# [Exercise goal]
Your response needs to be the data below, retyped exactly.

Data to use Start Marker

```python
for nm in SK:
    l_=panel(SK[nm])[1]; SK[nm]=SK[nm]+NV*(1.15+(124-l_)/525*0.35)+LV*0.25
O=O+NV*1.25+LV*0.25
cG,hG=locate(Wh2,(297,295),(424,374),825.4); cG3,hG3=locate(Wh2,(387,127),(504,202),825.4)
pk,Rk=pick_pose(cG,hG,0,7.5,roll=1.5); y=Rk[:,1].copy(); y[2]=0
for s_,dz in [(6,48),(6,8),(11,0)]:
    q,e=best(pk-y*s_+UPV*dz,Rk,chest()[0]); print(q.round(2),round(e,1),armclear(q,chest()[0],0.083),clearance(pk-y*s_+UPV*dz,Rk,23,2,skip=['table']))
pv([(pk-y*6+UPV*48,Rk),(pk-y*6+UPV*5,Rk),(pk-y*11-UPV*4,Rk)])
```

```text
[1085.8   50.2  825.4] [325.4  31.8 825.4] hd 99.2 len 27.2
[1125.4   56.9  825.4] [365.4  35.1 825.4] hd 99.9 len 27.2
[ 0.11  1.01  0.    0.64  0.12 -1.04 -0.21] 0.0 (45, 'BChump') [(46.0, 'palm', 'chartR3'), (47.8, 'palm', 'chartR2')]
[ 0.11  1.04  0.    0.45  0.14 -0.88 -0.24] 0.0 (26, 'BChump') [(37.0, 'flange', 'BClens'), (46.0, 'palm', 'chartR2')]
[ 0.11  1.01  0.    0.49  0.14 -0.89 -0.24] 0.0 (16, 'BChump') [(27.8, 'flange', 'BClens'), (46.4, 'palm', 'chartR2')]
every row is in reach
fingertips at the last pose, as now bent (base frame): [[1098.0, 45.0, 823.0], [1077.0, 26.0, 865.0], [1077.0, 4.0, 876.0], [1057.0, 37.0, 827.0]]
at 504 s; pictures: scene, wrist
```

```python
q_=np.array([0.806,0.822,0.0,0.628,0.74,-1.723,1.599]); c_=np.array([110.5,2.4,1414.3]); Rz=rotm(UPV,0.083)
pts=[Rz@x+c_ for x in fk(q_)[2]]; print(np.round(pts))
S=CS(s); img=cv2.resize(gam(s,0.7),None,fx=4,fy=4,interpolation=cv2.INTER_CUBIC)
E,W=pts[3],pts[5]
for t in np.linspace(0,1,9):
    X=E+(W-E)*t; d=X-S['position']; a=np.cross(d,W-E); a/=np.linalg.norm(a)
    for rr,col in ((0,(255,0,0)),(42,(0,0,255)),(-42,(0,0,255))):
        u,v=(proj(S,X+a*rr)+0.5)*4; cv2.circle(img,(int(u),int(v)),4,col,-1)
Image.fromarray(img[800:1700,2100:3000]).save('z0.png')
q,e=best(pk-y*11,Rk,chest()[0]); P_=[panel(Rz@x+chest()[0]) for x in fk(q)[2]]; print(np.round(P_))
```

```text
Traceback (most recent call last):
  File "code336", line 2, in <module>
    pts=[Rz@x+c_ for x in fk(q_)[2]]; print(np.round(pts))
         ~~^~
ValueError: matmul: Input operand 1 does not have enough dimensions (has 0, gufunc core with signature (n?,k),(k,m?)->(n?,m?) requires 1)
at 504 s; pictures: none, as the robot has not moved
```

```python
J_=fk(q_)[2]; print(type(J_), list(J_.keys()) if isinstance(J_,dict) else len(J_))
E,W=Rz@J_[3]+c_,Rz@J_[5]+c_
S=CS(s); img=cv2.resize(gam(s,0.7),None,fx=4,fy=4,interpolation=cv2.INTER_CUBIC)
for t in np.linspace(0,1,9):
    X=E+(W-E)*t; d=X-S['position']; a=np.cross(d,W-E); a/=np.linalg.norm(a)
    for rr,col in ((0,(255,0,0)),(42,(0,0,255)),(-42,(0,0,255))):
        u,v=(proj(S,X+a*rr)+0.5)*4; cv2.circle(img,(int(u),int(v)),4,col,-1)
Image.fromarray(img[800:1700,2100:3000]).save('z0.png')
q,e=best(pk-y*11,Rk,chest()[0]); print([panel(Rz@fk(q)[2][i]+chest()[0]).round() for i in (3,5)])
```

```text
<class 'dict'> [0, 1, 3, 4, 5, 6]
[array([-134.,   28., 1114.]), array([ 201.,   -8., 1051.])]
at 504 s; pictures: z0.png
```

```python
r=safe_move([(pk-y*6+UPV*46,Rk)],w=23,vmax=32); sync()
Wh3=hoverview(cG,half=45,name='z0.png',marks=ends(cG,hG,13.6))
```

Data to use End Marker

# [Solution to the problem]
```python
for nm in SK:
    l_=panel(SK[nm])[1]; SK[nm]=SK[nm]+NV*(1.15+(124-l_)/525*0.35)+LV*0.25
O=O+NV*1.25+LV*0.25
cG,hG=locate(Wh2,(297,295),(424,374),825.4); cG3,hG3=locate(Wh2,(387,127),(504,202),825.4)
pk,Rk=pick_pose(cG,hG,0,7.5,roll=1.5); y=Rk[:,1].copy(); y[2]=0
for s_,dz in [(6,48),(6,8),(11,0)]:
    q,e=best(pk-y*s_+UPV*dz,Rk,chest()[0]); print(q.round(2),round(e,1),armclear(q,chest()[0],0.083),clearance(pk-y*s_+UPV*dz,Rk,23,2,skip=['table']))
pv([(pk-y*6+UPV*48,Rk),(pk-y*6+UPV*5,Rk),(pk-y*11-UPV*4,Rk)])
```

```text
[1085.8   50.2  825.4] [325.4  31.8 825.4] hd 99.2 len 27.2
[1125.4   56.9  825.4] [365.4  35.1 825.4] hd 99.9 len 27.2
[ 0.11  1.01  0.    0.64  0.12 -1.04 -0.21] 0.0 (45, 'BChump') [(46.0, 'palm', 'chartR3'), (47.8, 'palm', 'chartR2')]
[ 0.11  1.04  0.    0.45  0.14 -0.88 -0.24] 0.0 (26, 'BChump') [(37.0, 'flange', 'BClens'), (46.0, 'palm', 'chartR2')]
[ 0.11  1.01  0.    0.49  0.14 -0.89 -0.24] 0.0 (16, 'BChump') [(27.8, 'flange', 'BClens'), (46.4, 'palm', 'chartR2')]
every row is in reach
fingertips at the last pose, as now bent (base frame): [[1098.0, 45.0, 823.0], [1077.0, 26.0, 865.0], [1077.0, 4.0, 876.0], [1057.0, 37.0, 827.0]]
at 504 s; pictures: scene, wrist
```

```python
q_=np.array([0.806,0.822,0.0,0.628,0.74,-1.723,1.599]); c_=np.array([110.5,2.4,1414.3]); Rz=rotm(UPV,0.083)
pts=[Rz@x+c_ for x in fk(q_)[2]]; print(np.round(pts))
S=CS(s); img=cv2.resize(gam(s,0.7),None,fx=4,fy=4,interpolation=cv2.INTER_CUBIC)
E,W=pts[3],pts[5]
for t in np.linspace(0,1,9):
    X=E+(W-E)*t; d=X-S['position']; a=np.cross(d,W-E); a/=np.linalg.norm(a)
    for rr,col in ((0,(255,0,0)),(42,(0,0,255)),(-42,(0,0,255))):
        u,v=(proj(S,X+a*rr)+0.5)*4; cv2.circle(img,(int(u),int(v)),4,col,-1)
Image.fromarray(img[800:1700,2100:3000]).save('z0.png')
q,e=best(pk-y*11,Rk,chest()[0]); P_=[panel(Rz@x+chest()[0]) for x in fk(q)[2]]; print(np.round(P_))
```

```text
Traceback (most recent call last):
  File "code336", line 2, in <module>
    pts=[Rz@x+c_ for x in fk(q_)[2]]; print(np.round(pts))
         ~~^~
ValueError: matmul: Input operand 1 does not have enough dimensions (has 0, gufunc core with signature (n?,k),(k,m?)->(n?,m?) requires 1)
at 504 s; pictures: none, as the robot has not moved
```

```python
J_=fk(q_)[2]; print(type(J_), list(J_.keys()) if isinstance(J_,dict) else len(J_))
E,W=Rz@J_[3]+c_,Rz@J_[5]+c_
S=CS(s); img=cv2.resize(gam(s,0.7),None,fx=4,fy=4,interpolation=cv2.INTER_CUBIC)
for t in np.linspace(0,1,9):
    X=E+(W-E)*t; d=X-S['position']; a=np.cross(d,W-E); a/=np.linalg.norm(a)
    for rr,col in ((0,(255,0,0)),(42,(0,0,255)),(-42,(0,0,255))):
        u,v=(proj(S,X+a*rr)+0.5)*4; cv2.circle(img,(int(u),int(v)),4,col,-1)
Image.fromarray(img[800:1700,2100:3000]).save('z0.png')
q,e=best(pk-y*11,Rk,chest()[0]); print([panel(Rz@fk(q)[2][i]+chest()[0]).round() for i in (3,5)])
```

```text
<class 'dict'> [0, 1, 3, 4, 5, 6]
[array([-134.,   28., 1114.]), array([ 201.,   -8., 1051.])]
at 504 s; pictures: z0.png
```

```python
r=safe_move([(pk-y*6+UPV*46,Rk)],w=23,vmax=32); sync()
Wh3=hoverview(cG,half=45,name='z0.png',marks=ends(cG,hG,13.6))
```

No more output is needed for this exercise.